Both superstores have a broad selection of reconditioned, late-model vehicles to peruse. Perusal begins at a touch-screen computer kiosk where the shopper provides information that prompts the computer to search and find vehicles matching specific criteria. On a visit to an AutoNation USA store, for instance, you might tell the computer you are looking for a mid-sized car priced under $15,000. A list of cars in the existing inventory matching that criteria appears on the screen. Choose those for which you want further information and the computer prints out an individual sheet for each vehicle selected. The sheet contains the specifics of the car: stock number, color, mileage, engine size, features, etc. It also includes the lot location, so you can find the car yourself and look at it. CarMax operates in a similar manner.

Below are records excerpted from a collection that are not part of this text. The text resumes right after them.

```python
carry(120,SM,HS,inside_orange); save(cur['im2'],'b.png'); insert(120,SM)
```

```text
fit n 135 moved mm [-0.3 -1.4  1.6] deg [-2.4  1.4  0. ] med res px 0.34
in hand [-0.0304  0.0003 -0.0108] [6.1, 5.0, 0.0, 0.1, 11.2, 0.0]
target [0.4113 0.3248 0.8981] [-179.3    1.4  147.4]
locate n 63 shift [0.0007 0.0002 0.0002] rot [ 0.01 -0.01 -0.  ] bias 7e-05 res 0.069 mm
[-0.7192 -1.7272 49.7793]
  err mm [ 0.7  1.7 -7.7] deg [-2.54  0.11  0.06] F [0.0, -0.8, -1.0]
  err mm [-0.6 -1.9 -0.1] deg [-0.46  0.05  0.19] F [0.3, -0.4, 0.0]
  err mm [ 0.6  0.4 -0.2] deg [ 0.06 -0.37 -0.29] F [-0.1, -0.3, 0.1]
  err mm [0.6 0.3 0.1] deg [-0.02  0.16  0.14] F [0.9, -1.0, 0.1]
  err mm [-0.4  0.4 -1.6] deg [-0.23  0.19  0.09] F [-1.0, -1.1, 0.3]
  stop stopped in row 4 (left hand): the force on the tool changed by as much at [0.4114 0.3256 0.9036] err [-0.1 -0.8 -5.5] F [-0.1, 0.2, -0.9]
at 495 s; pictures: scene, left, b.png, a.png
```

Sales consultants (or "sales guides") are available at the door and throughout all superstores to help customers search and decide. Because these are salaried employees and their paychecks don't reflect the size of any particular sale, they tend to be more honest and can take time to be helpful.

Many buyers appreciate the fact that the cars on sale in these superstores are carefully inspected, reconditioned to quality standards, and sold with a warranty. AutoNation buyers are protected with a 99-day/3,300-mile limited warranty and a 7-day/300-mile money-back guarantee. CarMax buyers have a 30-day/1,000-mile warranty and 5-day/250-mile money-back guarantee. While CarMax offers less warranty than AutoNation, both are miles ahead of the traditional used-car dealer.

Also unlike most used-car locations, AutoNation USA stores include a repair facility and an accessories section where extra items can be selected and included in the purchase price of the vehicle. Some of these facilities are also in CarMax stores, but their availability seems to vary.

Both companies have some kind of an association with new cars. AutoNation has purchased dealerships in the areas they operate and CarMax has an arrangement with Chrysler-Plymouth and actually sells new cars in some of their stores. Both superstores not only take trade-ins, but they will buy your car without any obligation to purchase from them as long as the vehicle is a recent model and in reasonable shape. Each company maintains locations (tagged ValuMax and ValueStop) for older and less expensive used cars.

The superstore concept provides many benefits used-car buyers enjoy, but more importantly, they appear to be encouraging the entire used-car industry to offer some of the things they do. Women, in particular, enjoy these benefits. Think about it. We may never again have to haggle in a dirty car lot with a guy wearing a white belt, white socks and a leisure suit. That, gals, is progress!